Functional annotation of the transcriptomic data

Genes and transcripts were annotated using six major databases: NR (ftp://ftp.ncbi.nlm.nih.gov/blast/db/), SwissProt (http://web.expasy.org/docs/swiss-prot_guideline.html), Pfam (http://pfam.xfam.org/), EggNOG (http://eggnogdb.embl.de/#/app/home), GO (http://www.geneontology.org) and KEGG (http://www.genome.jp/kegg/). DIAMOND software was used to match sequences to genes and transcripts in the NR, SwissProt, and EggNOG databases; BLAST2 GO was used to match sequences to the GO database; HMMER software was used to match sequences to the Pfam database; and KOBAS2.1 was used to obtain KEGG Orthology results.

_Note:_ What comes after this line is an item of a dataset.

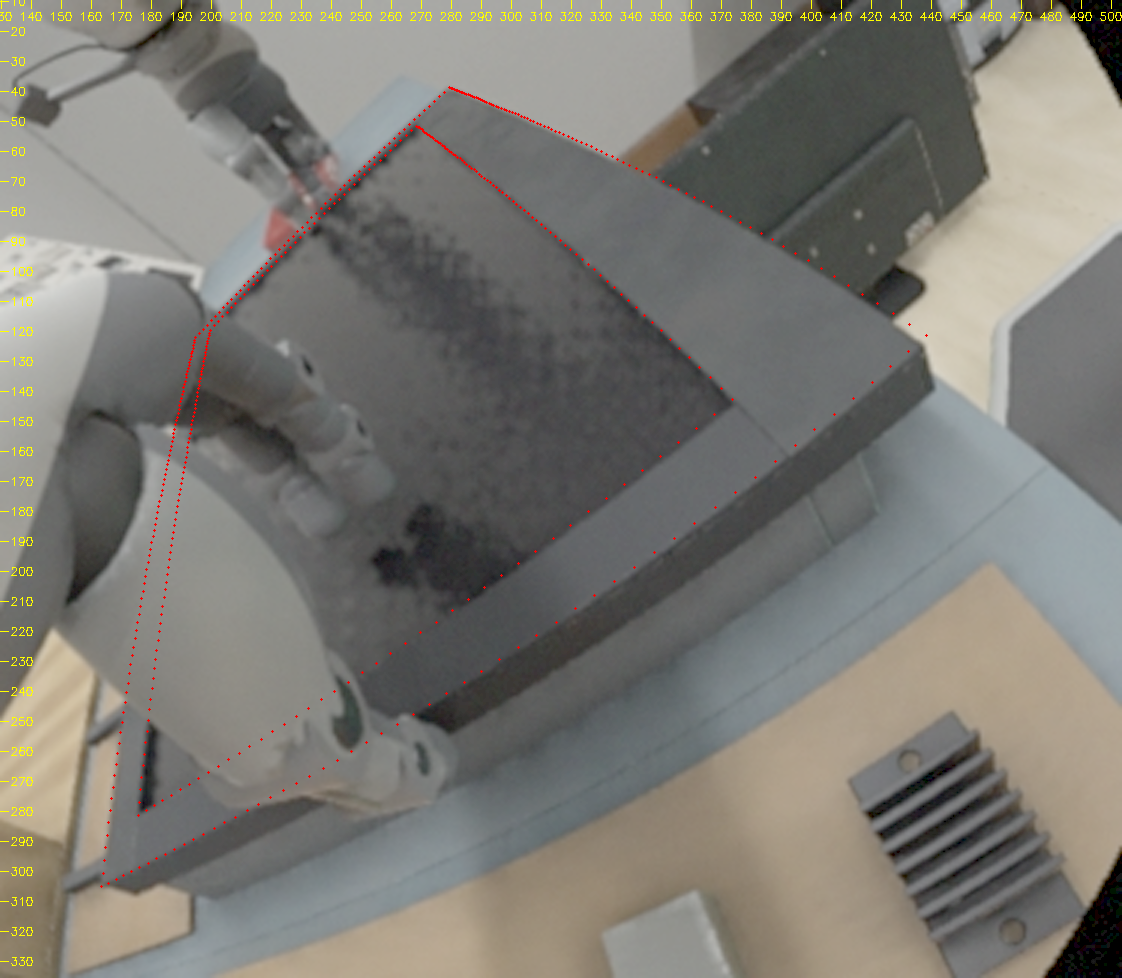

Effects of different oil additives on the production of pneumocandin B₀ during fermentation

In this study, we tested the addition of five commercially available edible oils, including soybean oil, mixed oil (rapeseed oil, soybean oil), olive oil, sesame oil, and corn oil. At the early stage of fermentation (day 1), 1.0 g/L of oil was added to the culture to investigate the effect of oil on the synthesis of pneumocandin B₀ and the growth of the strain.

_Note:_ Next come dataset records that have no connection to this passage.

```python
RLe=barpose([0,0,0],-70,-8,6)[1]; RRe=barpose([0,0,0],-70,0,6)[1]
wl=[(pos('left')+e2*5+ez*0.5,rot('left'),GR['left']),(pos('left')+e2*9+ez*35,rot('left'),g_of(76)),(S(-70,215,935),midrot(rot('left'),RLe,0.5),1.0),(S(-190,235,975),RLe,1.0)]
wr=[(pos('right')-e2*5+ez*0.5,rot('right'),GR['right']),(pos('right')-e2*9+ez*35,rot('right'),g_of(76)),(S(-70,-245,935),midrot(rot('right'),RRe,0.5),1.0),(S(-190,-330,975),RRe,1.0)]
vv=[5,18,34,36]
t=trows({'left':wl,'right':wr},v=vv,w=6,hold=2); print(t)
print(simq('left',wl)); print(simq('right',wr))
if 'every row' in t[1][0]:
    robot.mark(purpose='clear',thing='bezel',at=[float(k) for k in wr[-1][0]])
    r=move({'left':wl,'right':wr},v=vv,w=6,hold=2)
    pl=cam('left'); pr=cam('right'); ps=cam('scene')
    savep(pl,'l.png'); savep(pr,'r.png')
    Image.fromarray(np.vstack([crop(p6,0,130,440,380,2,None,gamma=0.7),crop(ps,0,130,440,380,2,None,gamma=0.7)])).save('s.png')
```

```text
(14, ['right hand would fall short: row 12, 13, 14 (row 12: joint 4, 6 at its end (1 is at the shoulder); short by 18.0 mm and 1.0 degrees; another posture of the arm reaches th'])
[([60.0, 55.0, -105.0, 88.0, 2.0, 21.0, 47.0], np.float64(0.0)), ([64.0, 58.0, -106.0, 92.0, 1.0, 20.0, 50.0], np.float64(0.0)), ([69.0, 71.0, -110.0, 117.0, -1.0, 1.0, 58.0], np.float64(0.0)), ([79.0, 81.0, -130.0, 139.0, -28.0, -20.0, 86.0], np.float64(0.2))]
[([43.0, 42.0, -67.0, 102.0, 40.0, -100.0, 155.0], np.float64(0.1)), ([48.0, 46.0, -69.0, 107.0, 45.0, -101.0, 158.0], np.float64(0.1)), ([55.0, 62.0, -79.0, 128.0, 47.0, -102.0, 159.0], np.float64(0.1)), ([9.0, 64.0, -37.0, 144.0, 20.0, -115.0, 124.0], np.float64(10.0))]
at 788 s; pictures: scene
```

The oil addition test was completed after 17 days of fermentation. As shown in Fig. 1, the addition of oil has a significant impact on both pneumocandin B₀ accumulation and strain growth, but the impact of different oils on the yield of pneumocandin B₀ varied greatly. The yield from high to low was in the order soybean oil (2487.42 mg/L) > olive oil (2434.29 mg/L) > corn oil (2261.81 mg/L) > sesame oil (2219.41 mg/L) > mixed oil (2056.82 mg/L) > control group (1807.33 mg/L). This is perhaps unsurprising, as the lipid and fatty acid composition of the tested oils also varies greatly.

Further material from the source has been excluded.